Das Objekt ist einzigartig in seiner skulpturalen Form, aber es steht architekturhistorisch natürlich in einem Gesamtkontext. Besonders war daran, dass es der erste eigene Hotel-Neubau der Vereinigung Interhotel war. In diesen Hotels sollte anspruchsvollen Gästen aus dem Ausland ein entsprechendes Angebot gemacht werden. Der Bau wurde von einem Kollektiv aus Jugoslawien geplant, ein Land, das damals zur Avantgarde europäischer Erholungsarchitektur gehörte. Das Hotel ist ein zeittypischer Beitrag zur Bildzeichenarchitektur – ein internationaler Trend der 1960er/70er Jahre, der auch in der DDR verfolgt wurde, allen voran von Henselmann. Die Bettenhäuser des „Panorama“ sind zwei gegeneinander laufende Dreiecksformen, die gleichermaßen als Bergspitzenmotiv wie auch als Sprungschanzen interpretiert werden. Das Bergspitzen-/Sprungschanzenmotiv war beiderseits des Eisernen Vorhangs zu dieser Zeit eine populäre Gestaltungsform für Berghotels. Für die DDR war das „Panorama“ gewissermaßen ein Trendsetter: Es gibt noch einige weitere Beispiele, etwa im nahegelegenen Frauenwald sowie im Erzgebirge, aber etwas später und meist weniger kühn, da sie mit dem beschränkten Repertoire des Großtafelbaus realisiert wurden. 
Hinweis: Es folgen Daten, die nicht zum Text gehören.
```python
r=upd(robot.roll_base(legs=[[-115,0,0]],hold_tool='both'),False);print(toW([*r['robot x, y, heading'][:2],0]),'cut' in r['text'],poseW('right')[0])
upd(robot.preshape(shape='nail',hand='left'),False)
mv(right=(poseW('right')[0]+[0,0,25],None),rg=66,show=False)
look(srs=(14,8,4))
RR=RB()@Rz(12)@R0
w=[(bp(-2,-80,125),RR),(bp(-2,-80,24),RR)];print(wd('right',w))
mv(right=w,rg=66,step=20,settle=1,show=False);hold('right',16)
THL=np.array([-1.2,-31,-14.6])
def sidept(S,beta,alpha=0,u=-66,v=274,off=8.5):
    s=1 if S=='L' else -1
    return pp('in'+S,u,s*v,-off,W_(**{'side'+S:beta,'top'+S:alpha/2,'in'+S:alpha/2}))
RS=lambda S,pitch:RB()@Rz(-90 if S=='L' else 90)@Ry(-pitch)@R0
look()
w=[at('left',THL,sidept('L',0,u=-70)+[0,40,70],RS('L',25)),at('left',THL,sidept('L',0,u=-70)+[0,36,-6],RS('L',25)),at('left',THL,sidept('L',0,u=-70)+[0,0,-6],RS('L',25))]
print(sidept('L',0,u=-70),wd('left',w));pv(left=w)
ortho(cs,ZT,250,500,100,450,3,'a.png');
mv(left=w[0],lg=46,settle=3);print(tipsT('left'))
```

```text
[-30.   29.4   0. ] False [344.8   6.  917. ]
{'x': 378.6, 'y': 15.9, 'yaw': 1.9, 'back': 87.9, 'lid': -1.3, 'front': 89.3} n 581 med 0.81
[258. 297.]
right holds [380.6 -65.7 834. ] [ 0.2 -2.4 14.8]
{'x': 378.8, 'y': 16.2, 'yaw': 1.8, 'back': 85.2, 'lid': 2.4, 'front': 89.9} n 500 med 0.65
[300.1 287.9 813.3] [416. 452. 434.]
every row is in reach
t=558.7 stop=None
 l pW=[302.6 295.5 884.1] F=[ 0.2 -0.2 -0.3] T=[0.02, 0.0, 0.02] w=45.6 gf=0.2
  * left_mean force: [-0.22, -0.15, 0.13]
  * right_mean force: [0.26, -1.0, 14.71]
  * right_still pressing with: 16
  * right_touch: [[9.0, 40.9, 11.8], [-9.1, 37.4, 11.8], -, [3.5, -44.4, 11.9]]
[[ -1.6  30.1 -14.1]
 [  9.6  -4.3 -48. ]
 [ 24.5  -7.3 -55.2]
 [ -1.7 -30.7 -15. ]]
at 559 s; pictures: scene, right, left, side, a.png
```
Wie geht Oberhof heute mit seinem städtebaulichen Erbe aus der DDR-Zeit um?
Als Außenstehende ist es schwierig zu beantworten, wie die Menschen in Oberhof dazu denken. Man kann aber darüber sprechen, wie der Ort sich präsentiert. Schaut man auf die baulichen Hinterlassenschaften der DDR, ist zunächst festzuhalten, dass Oberhof nach 1990 viele Abrisse erlebt hat: Der Tourismus war extrem eingebrochen; hinzu kam der Bevölkerungsschwund, viele der großen Einrichtungen wurden nicht mehr gebraucht. Das Hotel „Panorama“ wurde sehr früh unter Denkmalschutz gestellt, nämlich 1992; viele andere Gebäude wurden abgerissen – auch das ebenfalls unter Schutz gestellte markante Rennsteig-Hotel. Dadurch entstand eine städtebauliche Brache, die auch der Wintersport nicht füllen konnte. Es ist immer schwierig für solche kleineren Bergorte, wenn sie monothematisch unterlegt sind. Es stellt sich die Frage: Wie geht man mit dem noch vorhandenen baulichen Erbe der DDR um und wie kann eine städtebauliche Planung für die Zukunft aussehen? Damit setzt sich die Tagung ja unter anderem auch auseinander.

Haben Sie vielen Dank für die Einschätzungen, Frau Professor Spiegel.


Die Fragen stellte Frank Kaltofen (Redaktion Mitteldeutsches Magazin).